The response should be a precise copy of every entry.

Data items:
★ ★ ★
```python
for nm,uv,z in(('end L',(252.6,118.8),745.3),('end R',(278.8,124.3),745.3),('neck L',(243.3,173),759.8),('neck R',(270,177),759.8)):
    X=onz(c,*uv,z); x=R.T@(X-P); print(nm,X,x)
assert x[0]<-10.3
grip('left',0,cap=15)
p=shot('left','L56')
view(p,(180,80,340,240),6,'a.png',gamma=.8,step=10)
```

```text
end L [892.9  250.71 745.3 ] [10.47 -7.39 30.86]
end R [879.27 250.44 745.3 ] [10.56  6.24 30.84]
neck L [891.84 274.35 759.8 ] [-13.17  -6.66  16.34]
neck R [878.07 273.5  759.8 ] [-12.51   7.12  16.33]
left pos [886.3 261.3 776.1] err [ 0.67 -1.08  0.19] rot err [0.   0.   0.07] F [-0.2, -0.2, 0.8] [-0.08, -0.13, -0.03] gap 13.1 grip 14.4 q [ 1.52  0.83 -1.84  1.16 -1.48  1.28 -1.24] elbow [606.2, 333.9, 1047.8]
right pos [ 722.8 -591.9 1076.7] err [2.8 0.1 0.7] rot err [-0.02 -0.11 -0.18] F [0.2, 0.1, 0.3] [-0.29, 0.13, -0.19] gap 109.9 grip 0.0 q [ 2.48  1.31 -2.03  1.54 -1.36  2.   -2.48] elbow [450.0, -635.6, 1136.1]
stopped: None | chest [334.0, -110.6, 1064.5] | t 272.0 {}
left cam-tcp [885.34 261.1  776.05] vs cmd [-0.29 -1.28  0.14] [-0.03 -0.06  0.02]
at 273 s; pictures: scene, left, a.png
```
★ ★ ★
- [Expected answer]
```python
for nm,uv,z in(('end L',(252.6,118.8),745.3),('end R',(278.8,124.3),745.3),('neck L',(243.3,173),759.8),('neck R',(270,177),759.8)):
    X=onz(c,*uv,z); x=R.T@(X-P); print(nm,X,x)
assert x[0]<-10.3
grip('left',0,cap=15)
p=shot('left','L56')
view(p,(180,80,340,240),6,'a.png',gamma=.8,step=10)
```

```text
end L [892.9  250.71 745.3 ] [10.47 -7.39 30.86]
end R [879.27 250.44 745.3 ] [10.56  6.24 30.84]
neck L [891.84 274.35 759.8 ] [-13.17  -6.66  16.34]
neck R [878.07 273.5  759.8 ] [-12.51   7.12  16.33]
left pos [886.3 261.3 776.1] err [ 0.67 -1.08  0.19] rot err [0.   0.   0.07] F [-0.2, -0.2, 0.8] [-0.08, -0.13, -0.03] gap 13.1 grip 14.4 q [ 1.52  0.83 -1.84  1.16 -1.48  1.28 -1.24] elbow [606.2, 333.9, 1047.8]
right pos [ 722.8 -591.9 1076.7] err [2.8 0.1 0.7] rot err [-0.02 -0.11 -0.18] F [0.2, 0.1, 0.3] [-0.29, 0.13, -0.19] gap 109.9 grip 0.0 q [ 2.48  1.31 -2.03  1.54 -1.36  2.   -2.48] elbow [450.0, -635.6, 1136.1]
stopped: None | chest [334.0, -110.6, 1064.5] | t 272.0 {}
left cam-tcp [885.34 261.1  776.05] vs cmd [-0.29 -1.28  0.14] [-0.03 -0.06  0.02]
at 273 s; pictures: scene, left, a.png
```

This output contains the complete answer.